Untracked policy
Policy for host endpoints can be marked as doNotTrack
. This means that rules
in that policy should be applied before any data plane connection tracking, and
that packets allowed by these rules should not be tracked.
Untracked policy is designed for allowing untracked connections to a server
process running directly on a host—where, by ‘directly’, we mean not in a
pod/VM/container workload. A typical scenario for using doNotTrack
policy
would be a server, running directly on a host, that accepts a very high rate of
shortlived connections, such as memcached
. On Linux, if those connections
are tracked, the conntrack table can fill up and then Linux may drop packets
for further connection attempts, meaning that those newer connections will
fail. If you are using Calico to secure that server’s host, you can avoid this
problem by defining a policy that allows access to the server’s ports and is
marked as doNotTrack
.
Since there is no connection tracking for a doNotTrack
policy, it is
important that the policy’s ingress and egress rules are specified
symmetrically.
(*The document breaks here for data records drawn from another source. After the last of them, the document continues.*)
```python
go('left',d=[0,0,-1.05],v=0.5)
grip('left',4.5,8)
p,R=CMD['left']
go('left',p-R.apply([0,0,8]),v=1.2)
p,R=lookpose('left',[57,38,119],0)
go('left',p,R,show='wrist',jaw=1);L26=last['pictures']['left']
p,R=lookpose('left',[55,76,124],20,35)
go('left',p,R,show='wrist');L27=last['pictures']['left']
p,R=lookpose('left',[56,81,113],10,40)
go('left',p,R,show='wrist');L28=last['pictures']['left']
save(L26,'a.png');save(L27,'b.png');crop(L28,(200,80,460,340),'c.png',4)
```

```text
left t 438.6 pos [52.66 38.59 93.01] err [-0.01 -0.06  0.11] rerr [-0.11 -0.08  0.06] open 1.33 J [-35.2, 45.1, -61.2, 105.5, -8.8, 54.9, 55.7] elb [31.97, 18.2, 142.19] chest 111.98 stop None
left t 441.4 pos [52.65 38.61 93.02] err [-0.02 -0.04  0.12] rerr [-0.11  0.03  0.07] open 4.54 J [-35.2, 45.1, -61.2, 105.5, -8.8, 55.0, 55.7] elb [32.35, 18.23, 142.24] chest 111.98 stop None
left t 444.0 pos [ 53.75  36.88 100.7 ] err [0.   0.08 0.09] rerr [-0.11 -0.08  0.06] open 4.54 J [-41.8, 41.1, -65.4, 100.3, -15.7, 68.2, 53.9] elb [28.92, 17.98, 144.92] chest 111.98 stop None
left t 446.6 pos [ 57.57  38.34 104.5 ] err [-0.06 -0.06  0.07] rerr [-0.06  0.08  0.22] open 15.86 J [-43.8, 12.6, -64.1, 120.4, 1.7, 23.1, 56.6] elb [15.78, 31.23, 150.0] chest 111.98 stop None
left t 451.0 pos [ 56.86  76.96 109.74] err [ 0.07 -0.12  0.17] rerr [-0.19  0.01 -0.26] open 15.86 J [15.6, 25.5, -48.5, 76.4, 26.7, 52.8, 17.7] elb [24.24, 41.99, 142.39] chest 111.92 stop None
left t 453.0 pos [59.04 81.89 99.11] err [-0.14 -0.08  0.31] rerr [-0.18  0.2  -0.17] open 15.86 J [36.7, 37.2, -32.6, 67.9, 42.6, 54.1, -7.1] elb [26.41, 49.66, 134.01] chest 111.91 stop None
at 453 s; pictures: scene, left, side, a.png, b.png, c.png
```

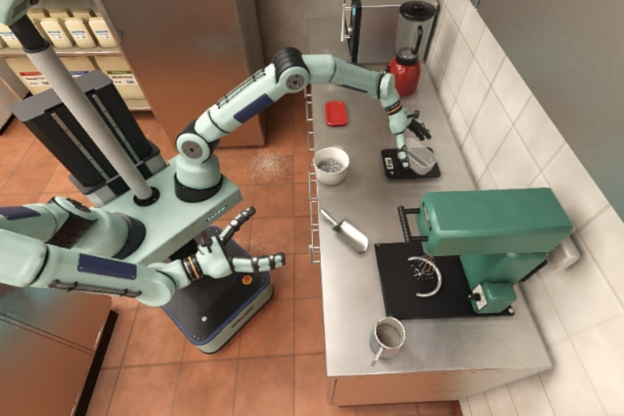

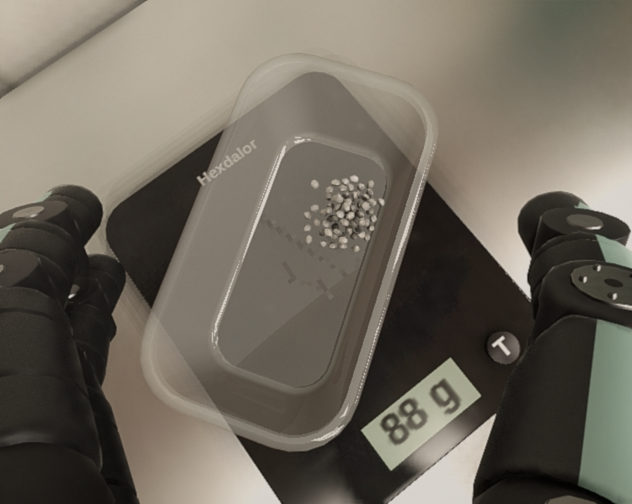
For example, for a server on port 999, the policy must include
an ingress rule allowing access to port 999 and an egress rule allowing
outbound traffic from port 999. (Whereas for a connection tracked policy, it
is usually enough to specify the ingress rule only, and then connection
tracking will automatically allow the return path.)
Because of how untracked policy is implemented, untracked ingress rules apply to all incoming traffic through a host endpoint—regardless of where that traffic is going—but untracked egress rules only apply to traffic that is sent from the host itself (not from a local workload) out of that host endpoint.